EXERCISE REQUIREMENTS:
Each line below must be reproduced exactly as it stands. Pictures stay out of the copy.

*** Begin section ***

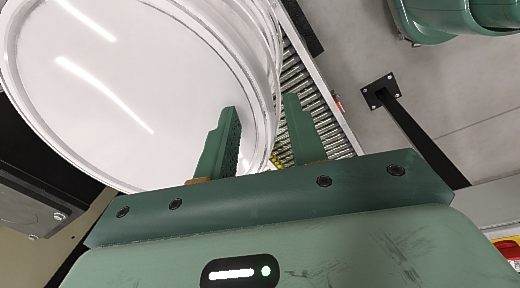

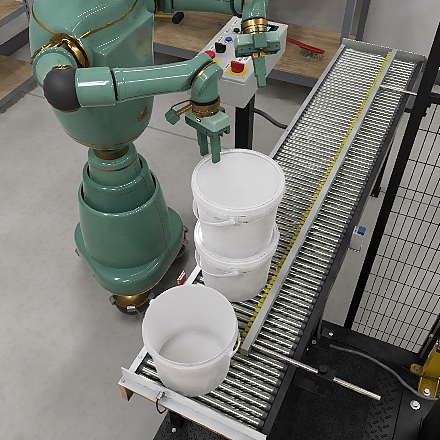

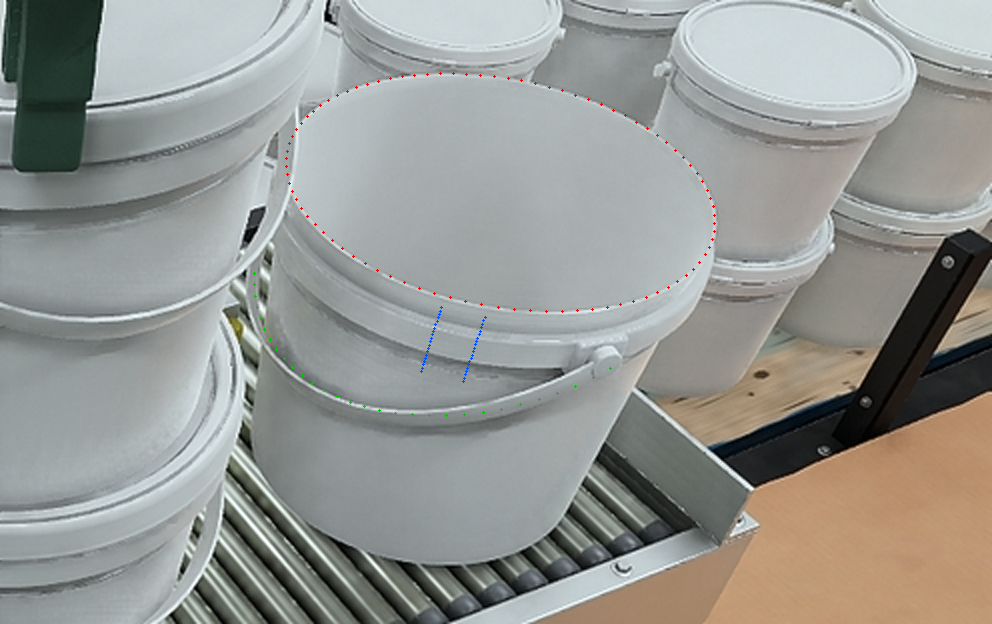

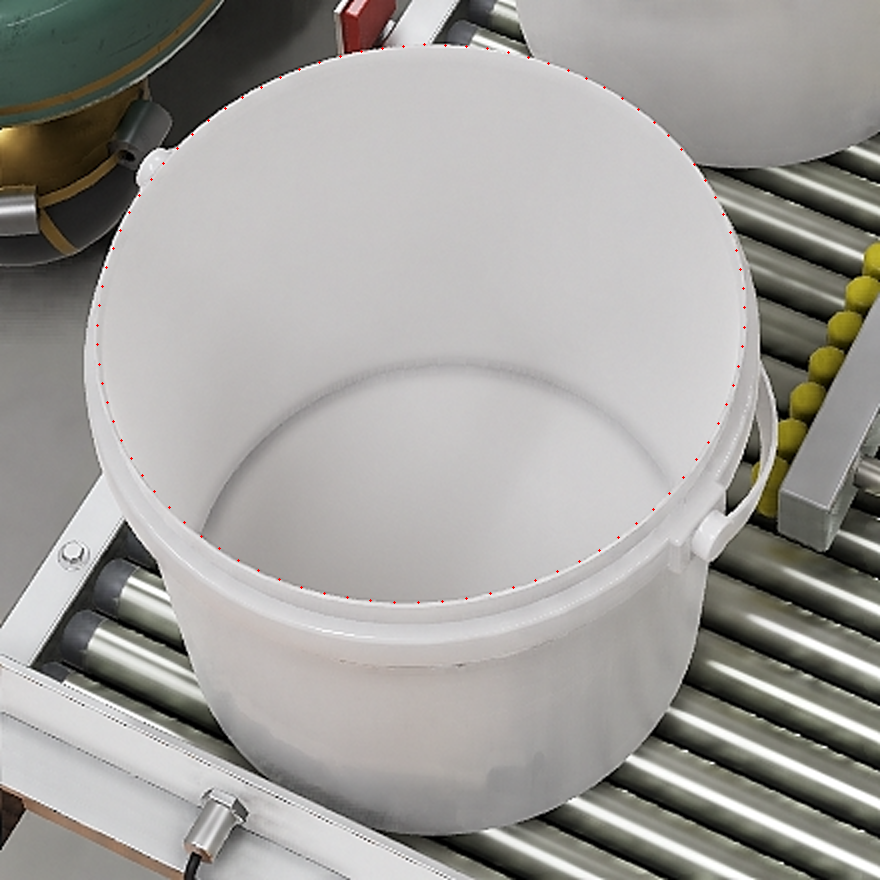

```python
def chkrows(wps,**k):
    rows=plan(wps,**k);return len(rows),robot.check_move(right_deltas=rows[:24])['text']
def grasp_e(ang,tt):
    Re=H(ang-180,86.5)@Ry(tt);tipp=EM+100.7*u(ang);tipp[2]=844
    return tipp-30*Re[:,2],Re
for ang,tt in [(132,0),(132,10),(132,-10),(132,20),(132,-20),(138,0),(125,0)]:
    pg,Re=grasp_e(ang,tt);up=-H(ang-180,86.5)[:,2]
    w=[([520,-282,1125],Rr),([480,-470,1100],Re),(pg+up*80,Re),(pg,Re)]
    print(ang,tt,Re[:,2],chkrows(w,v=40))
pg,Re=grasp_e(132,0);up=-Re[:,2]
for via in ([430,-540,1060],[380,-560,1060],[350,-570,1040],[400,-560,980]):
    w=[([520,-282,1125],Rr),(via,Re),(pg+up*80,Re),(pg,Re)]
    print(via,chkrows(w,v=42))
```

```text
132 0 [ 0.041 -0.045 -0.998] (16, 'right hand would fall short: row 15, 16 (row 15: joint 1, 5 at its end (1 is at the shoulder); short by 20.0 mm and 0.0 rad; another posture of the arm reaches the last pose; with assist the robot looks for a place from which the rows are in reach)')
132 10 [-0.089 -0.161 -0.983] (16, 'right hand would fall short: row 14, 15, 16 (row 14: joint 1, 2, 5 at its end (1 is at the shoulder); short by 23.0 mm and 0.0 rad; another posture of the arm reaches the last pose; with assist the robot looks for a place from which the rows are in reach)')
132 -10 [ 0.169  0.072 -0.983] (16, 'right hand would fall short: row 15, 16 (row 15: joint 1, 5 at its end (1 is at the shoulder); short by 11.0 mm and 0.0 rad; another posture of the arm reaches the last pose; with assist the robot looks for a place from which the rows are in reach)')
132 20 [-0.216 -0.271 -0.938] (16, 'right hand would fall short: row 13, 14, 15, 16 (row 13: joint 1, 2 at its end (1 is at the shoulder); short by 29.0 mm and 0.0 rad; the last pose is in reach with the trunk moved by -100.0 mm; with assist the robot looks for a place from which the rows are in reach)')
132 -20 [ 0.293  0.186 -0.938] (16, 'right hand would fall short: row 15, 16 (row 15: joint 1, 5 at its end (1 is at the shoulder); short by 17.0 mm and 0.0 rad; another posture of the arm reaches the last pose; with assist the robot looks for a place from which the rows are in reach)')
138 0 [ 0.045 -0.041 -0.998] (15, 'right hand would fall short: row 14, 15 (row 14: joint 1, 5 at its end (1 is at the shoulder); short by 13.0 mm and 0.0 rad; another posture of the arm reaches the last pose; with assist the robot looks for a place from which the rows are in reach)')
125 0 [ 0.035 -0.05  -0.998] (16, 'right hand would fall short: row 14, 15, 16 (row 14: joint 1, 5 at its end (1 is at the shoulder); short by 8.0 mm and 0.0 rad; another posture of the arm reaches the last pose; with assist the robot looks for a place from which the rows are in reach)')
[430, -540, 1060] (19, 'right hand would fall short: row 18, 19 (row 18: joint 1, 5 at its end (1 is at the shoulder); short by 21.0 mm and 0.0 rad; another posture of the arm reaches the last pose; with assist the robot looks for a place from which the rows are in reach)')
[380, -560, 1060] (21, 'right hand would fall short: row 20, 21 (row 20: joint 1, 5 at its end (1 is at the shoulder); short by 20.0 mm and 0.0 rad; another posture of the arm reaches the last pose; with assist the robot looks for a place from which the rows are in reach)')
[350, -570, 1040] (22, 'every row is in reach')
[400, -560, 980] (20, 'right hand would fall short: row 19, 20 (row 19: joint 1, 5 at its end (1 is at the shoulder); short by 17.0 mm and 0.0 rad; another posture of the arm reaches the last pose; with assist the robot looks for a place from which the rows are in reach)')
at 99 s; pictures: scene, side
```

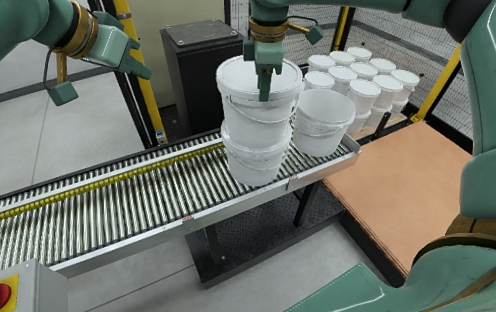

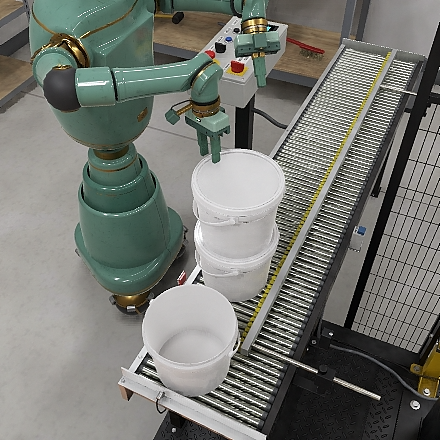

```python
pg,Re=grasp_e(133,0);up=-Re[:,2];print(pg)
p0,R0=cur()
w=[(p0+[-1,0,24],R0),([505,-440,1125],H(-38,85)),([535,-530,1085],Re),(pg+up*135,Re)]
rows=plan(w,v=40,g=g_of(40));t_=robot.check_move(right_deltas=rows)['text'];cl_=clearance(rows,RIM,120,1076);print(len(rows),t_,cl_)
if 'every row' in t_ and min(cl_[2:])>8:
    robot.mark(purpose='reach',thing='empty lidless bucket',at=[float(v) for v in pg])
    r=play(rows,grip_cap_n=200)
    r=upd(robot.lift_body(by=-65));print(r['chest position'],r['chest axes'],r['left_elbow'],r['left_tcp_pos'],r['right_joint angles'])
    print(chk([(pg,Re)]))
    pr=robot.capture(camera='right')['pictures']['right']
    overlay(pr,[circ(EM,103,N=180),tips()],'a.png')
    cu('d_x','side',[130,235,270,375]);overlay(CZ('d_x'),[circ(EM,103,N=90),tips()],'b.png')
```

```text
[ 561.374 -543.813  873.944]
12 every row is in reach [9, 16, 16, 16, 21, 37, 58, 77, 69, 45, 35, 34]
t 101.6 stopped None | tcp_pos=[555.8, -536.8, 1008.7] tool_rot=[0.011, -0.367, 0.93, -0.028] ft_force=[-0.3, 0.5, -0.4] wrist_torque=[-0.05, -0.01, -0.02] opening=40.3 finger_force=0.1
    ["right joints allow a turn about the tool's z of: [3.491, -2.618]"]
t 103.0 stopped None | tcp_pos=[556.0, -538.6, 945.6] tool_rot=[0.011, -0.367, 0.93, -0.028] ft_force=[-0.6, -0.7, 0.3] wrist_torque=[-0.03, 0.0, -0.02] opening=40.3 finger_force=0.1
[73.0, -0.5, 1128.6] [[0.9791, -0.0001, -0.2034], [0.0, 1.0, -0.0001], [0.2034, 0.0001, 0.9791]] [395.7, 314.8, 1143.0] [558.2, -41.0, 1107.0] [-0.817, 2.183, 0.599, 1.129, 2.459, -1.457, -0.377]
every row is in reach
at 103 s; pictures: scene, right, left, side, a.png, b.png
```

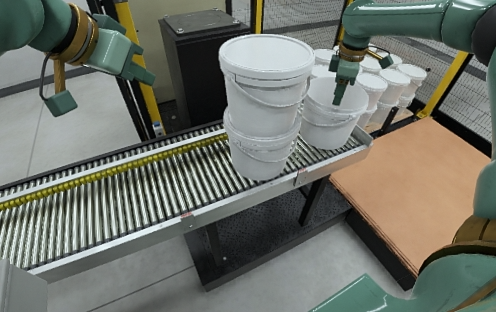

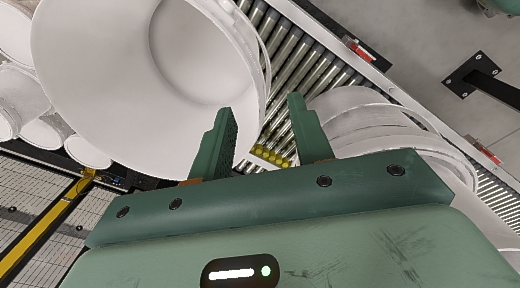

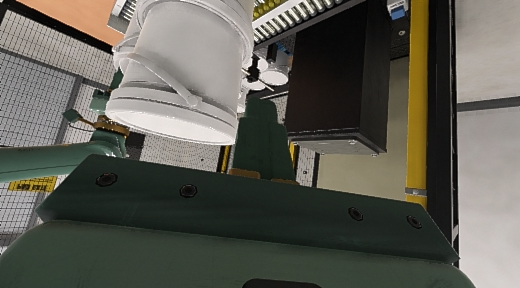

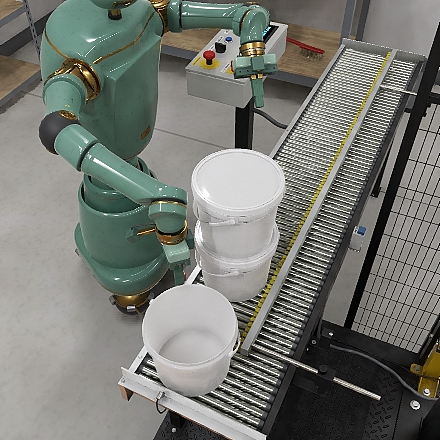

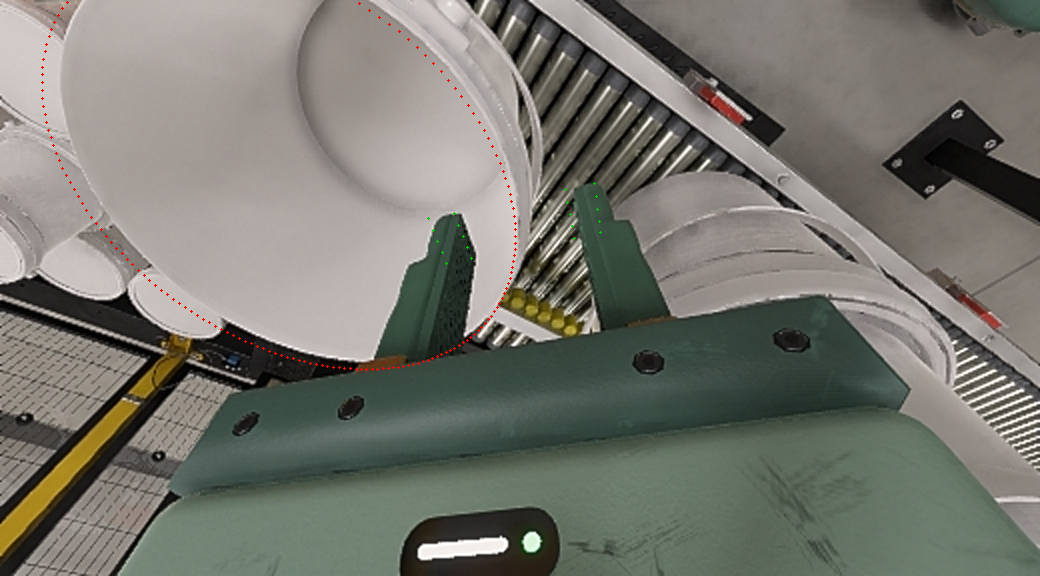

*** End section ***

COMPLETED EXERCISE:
```python
def chkrows(wps,**k):
    rows=plan(wps,**k);return len(rows),robot.check_move(right_deltas=rows[:24])['text']
def grasp_e(ang,tt):
    Re=H(ang-180,86.5)@Ry(tt);tipp=EM+100.7*u(ang);tipp[2]=844
    return tipp-30*Re[:,2],Re
for ang,tt in [(132,0),(132,10),(132,-10),(132,20),(132,-20),(138,0),(125,0)]:
    pg,Re=grasp_e(ang,tt);up=-H(ang-180,86.5)[:,2]
    w=[([520,-282,1125],Rr),([480,-470,1100],Re),(pg+up*80,Re),(pg,Re)]
    print(ang,tt,Re[:,2],chkrows(w,v=40))
pg,Re=grasp_e(132,0);up=-Re[:,2]
for via in ([430,-540,1060],[380,-560,1060],[350,-570,1040],[400,-560,980]):
    w=[([520,-282,1125],Rr),(via,Re),(pg+up*80,Re),(pg,Re)]
    print(via,chkrows(w,v=42))
```

```text
132 0 [ 0.041 -0.045 -0.998] (16, 'right hand would fall short: row 15, 16 (row 15: joint 1, 5 at its end (1 is at the shoulder); short by 20.0 mm and 0.0 rad; another posture of the arm reaches the last pose; with assist the robot looks for a place from which the rows are in reach)')
132 10 [-0.089 -0.161 -0.983] (16, 'right hand would fall short: row 14, 15, 16 (row 14: joint 1, 2, 5 at its end (1 is at the shoulder); short by 23.0 mm and 0.0 rad; another posture of the arm reaches the last pose; with assist the robot looks for a place from which the rows are in reach)')
132 -10 [ 0.169  0.072 -0.983] (16, 'right hand would fall short: row 15, 16 (row 15: joint 1, 5 at its end (1 is at the shoulder); short by 11.0 mm and 0.0 rad; another posture of the arm reaches the last pose; with assist the robot looks for a place from which the rows are in reach)')
132 20 [-0.216 -0.271 -0.938] (16, 'right hand would fall short: row 13, 14, 15, 16 (row 13: joint 1, 2 at its end (1 is at the shoulder); short by 29.0 mm and 0.0 rad; the last pose is in reach with the trunk moved by -100.0 mm; with assist the robot looks for a place from which the rows are in reach)')
132 -20 [ 0.293  0.186 -0.938] (16, 'right hand would fall short: row 15, 16 (row 15: joint 1, 5 at its end (1 is at the shoulder); short by 17.0 mm and 0.0 rad; another posture of the arm reaches the last pose; with assist the robot looks for a place from which the rows are in reach)')
138 0 [ 0.045 -0.041 -0.998] (15, 'right hand would fall short: row 14, 15 (row 14: joint 1, 5 at its end (1 is at the shoulder); short by 13.0 mm and 0.0 rad; another posture of the arm reaches the last pose; with assist the robot looks for a place from which the rows are in reach)')
125 0 [ 0.035 -0.05  -0.998] (16, 'right hand would fall short: row 14, 15, 16 (row 14: joint 1, 5 at its end (1 is at the shoulder); short by 8.0 mm and 0.0 rad; another posture of the arm reaches the last pose; with assist the robot looks for a place from which the rows are in reach)')
[430, -540, 1060] (19, 'right hand would fall short: row 18, 19 (row 18: joint 1, 5 at its end (1 is at the shoulder); short by 21.0 mm and 0.0 rad; another posture of the arm reaches the last pose; with assist the robot looks for a place from which the rows are in reach)')
[380, -560, 1060] (21, 'right hand would fall short: row 20, 21 (row 20: joint 1, 5 at its end (1 is at the shoulder); short by 20.0 mm and 0.0 rad; another posture of the arm reaches the last pose; with assist the robot looks for a place from which the rows are in reach)')
[350, -570, 1040] (22, 'every row is in reach')
[400, -560, 980] (20, 'right hand would fall short: row 19, 20 (row 19: joint 1, 5 at its end (1 is at the shoulder); short by 17.0 mm and 0.0 rad; another posture of the arm reaches the last pose; with assist the robot looks for a place from which the rows are in reach)')
at 99 s; pictures: scene, side
```



```python
pg,Re=grasp_e(133,0);up=-Re[:,2];print(pg)
p0,R0=cur()
w=[(p0+[-1,0,24],R0),([505,-440,1125],H(-38,85)),([535,-530,1085],Re),(pg+up*135,Re)]
rows=plan(w,v=40,g=g_of(40));t_=robot.check_move(right_deltas=rows)['text'];cl_=clearance(rows,RIM,120,1076);print(len(rows),t_,cl_)
if 'every row' in t_ and min(cl_[2:])>8:
    robot.mark(purpose='reach',thing='empty lidless bucket',at=[float(v) for v in pg])
    r=play(rows,grip_cap_n=200)
    r=upd(robot.lift_body(by=-65));print(r['chest position'],r['chest axes'],r['left_elbow'],r['left_tcp_pos'],r['right_joint angles'])
    print(chk([(pg,Re)]))
    pr=robot.capture(camera='right')['pictures']['right']
    overlay(pr,[circ(EM,103,N=180),tips()],'a.png')
    cu('d_x','side',[130,235,270,375]);overlay(CZ('d_x'),[circ(EM,103,N=90),tips()],'b.png')
```

```text
[ 561.374 -543.813  873.944]
12 every row is in reach [9, 16, 16, 16, 21, 37, 58, 77, 69, 45, 35, 34]
t 101.6 stopped None | tcp_pos=[555.8, -536.8, 1008.7] tool_rot=[0.011, -0.367, 0.93, -0.028] ft_force=[-0.3, 0.5, -0.4] wrist_torque=[-0.05, -0.01, -0.02] opening=40.3 finger_force=0.1
    ["right joints allow a turn about the tool's z of: [3.491, -2.618]"]
t 103.0 stopped None | tcp_pos=[556.0, -538.6, 945.6] tool_rot=[0.011, -0.367, 0.93, -0.028] ft_force=[-0.6, -0.7, 0.3] wrist_torque=[-0.03, 0.0, -0.02] opening=40.3 finger_force=0.1
[73.0, -0.5, 1128.6] [[0.9791, -0.0001, -0.2034], [0.0, 1.0, -0.0001], [0.2034, 0.0001, 0.9791]] [395.7, 314.8, 1143.0] [558.2, -41.0, 1107.0] [-0.817, 2.183, 0.599, 1.129, 2.459, -1.457, -0.377]
every row is in reach
at 103 s; pictures: scene, right, left, side, a.png, b.png
```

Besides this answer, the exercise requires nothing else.